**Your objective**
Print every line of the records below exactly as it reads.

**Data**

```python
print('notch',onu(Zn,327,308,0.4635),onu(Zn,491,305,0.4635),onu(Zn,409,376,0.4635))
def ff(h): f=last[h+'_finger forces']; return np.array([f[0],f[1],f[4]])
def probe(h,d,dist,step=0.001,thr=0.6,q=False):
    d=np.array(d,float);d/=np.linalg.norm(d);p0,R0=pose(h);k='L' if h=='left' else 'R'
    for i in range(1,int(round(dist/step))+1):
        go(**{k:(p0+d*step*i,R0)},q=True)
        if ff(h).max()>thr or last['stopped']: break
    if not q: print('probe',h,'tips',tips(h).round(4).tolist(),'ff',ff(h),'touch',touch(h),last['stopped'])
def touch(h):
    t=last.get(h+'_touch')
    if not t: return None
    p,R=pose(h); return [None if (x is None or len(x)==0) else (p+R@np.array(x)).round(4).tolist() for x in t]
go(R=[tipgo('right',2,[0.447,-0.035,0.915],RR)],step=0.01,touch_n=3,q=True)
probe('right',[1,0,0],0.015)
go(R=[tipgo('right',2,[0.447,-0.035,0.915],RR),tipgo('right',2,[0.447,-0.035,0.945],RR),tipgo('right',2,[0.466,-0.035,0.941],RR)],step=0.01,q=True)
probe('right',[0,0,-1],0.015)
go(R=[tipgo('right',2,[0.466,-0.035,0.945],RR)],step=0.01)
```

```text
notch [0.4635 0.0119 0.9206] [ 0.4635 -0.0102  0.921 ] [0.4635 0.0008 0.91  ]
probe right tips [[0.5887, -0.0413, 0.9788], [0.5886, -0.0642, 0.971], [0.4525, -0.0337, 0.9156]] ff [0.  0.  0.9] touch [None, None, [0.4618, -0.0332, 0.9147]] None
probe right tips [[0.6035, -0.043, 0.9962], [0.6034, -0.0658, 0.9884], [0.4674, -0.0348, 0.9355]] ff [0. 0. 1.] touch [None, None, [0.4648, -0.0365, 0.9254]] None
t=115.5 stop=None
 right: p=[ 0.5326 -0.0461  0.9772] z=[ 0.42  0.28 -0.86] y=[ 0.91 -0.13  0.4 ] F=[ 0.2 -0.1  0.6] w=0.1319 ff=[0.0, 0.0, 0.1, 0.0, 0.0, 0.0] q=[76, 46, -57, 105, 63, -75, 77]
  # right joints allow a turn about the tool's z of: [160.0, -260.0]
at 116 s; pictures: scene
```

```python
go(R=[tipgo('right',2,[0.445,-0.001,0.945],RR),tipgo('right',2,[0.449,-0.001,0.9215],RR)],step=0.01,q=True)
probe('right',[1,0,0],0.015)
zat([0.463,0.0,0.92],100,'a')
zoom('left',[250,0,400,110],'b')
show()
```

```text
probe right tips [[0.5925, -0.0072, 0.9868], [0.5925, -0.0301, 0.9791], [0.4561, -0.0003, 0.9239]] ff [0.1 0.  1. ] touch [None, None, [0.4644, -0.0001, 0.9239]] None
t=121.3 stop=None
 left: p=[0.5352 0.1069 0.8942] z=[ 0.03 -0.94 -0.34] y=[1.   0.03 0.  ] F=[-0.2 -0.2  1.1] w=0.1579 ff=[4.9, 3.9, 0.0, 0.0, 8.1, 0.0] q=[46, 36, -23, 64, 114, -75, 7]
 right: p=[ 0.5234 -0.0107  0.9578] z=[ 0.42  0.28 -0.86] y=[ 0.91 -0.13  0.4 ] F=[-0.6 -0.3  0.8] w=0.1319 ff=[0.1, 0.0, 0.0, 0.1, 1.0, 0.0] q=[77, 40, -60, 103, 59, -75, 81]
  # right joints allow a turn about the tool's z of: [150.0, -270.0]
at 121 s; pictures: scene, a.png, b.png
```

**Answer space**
```python
print('notch',onu(Zn,327,308,0.4635),onu(Zn,491,305,0.4635),onu(Zn,409,376,0.4635))
def ff(h): f=last[h+'_finger forces']; return np.array([f[0],f[1],f[4]])
def probe(h,d,dist,step=0.001,thr=0.6,q=False):
    d=np.array(d,float);d/=np.linalg.norm(d);p0,R0=pose(h);k='L' if h=='left' else 'R'
    for i in range(1,int(round(dist/step))+1):
        go(**{k:(p0+d*step*i,R0)},q=True)
        if ff(h).max()>thr or last['stopped']: break
    if not q: print('probe',h,'tips',tips(h).round(4).tolist(),'ff',ff(h),'touch',touch(h),last['stopped'])
def touch(h):
    t=last.get(h+'_touch')
    if not t: return None
    p,R=pose(h); return [None if (x is None or len(x)==0) else (p+R@np.array(x)).round(4).tolist() for x in t]
go(R=[tipgo('right',2,[0.447,-0.035,0.915],RR)],step=0.01,touch_n=3,q=True)
probe('right',[1,0,0],0.015)
go(R=[tipgo('right',2,[0.447,-0.035,0.915],RR),tipgo('right',2,[0.447,-0.035,0.945],RR),tipgo('right',2,[0.466,-0.035,0.941],RR)],step=0.01,q=True)
probe('right',[0,0,-1],0.015)
go(R=[tipgo('right',2,[0.466,-0.035,0.945],RR)],step=0.01)
```

```text
notch [0.4635 0.0119 0.9206] [ 0.4635 -0.0102  0.921 ] [0.4635 0.0008 0.91  ]
probe right tips [[0.5887, -0.0413, 0.9788], [0.5886, -0.0642, 0.971], [0.4525, -0.0337, 0.9156]] ff [0.  0.  0.9] touch [None, None, [0.4618, -0.0332, 0.9147]] None
probe right tips [[0.6035, -0.043, 0.9962], [0.6034, -0.0658, 0.9884], [0.4674, -0.0348, 0.9355]] ff [0. 0. 1.] touch [None, None, [0.4648, -0.0365, 0.9254]] None
t=115.5 stop=None
 right: p=[ 0.5326 -0.0461  0.9772] z=[ 0.42  0.28 -0.86] y=[ 0.91 -0.13  0.4 ] F=[ 0.2 -0.1  0.6] w=0.1319 ff=[0.0, 0.0, 0.1, 0.0, 0.0, 0.0] q=[76, 46, -57, 105, 63, -75, 77]
  # right joints allow a turn about the tool's z of: [160.0, -260.0]
at 116 s; pictures: scene
```

```python
go(R=[tipgo('right',2,[0.445,-0.001,0.945],RR),tipgo('right',2,[0.449,-0.001,0.9215],RR)],step=0.01,q=True)
probe('right',[1,0,0],0.015)
zat([0.463,0.0,0.92],100,'a')
zoom('left',[250,0,400,110],'b')
show()
```

```text
probe right tips [[0.5925, -0.0072, 0.9868], [0.5925, -0.0301, 0.9791], [0.4561, -0.0003, 0.9239]] ff [0.1 0.  1. ] touch [None, None, [0.4644, -0.0001, 0.9239]] None
t=121.3 stop=None
 left: p=[0.5352 0.1069 0.8942] z=[ 0.03 -0.94 -0.34] y=[1.   0.03 0.  ] F=[-0.2 -0.2  1.1] w=0.1579 ff=[4.9, 3.9, 0.0, 0.0, 8.1, 0.0] q=[46, 36, -23, 64, 114, -75, 7]
 right: p=[ 0.5234 -0.0107  0.9578] z=[ 0.42  0.28 -0.86] y=[ 0.91 -0.13  0.4 ] F=[-0.6 -0.3  0.8] w=0.1319 ff=[0.1, 0.0, 0.0, 0.1, 1.0, 0.0] q=[77, 40, -60, 103, 59, -75, 81]
  # right joints allow a turn about the tool's z of: [150.0, -270.0]
at 121 s; pictures: scene, a.png, b.png
```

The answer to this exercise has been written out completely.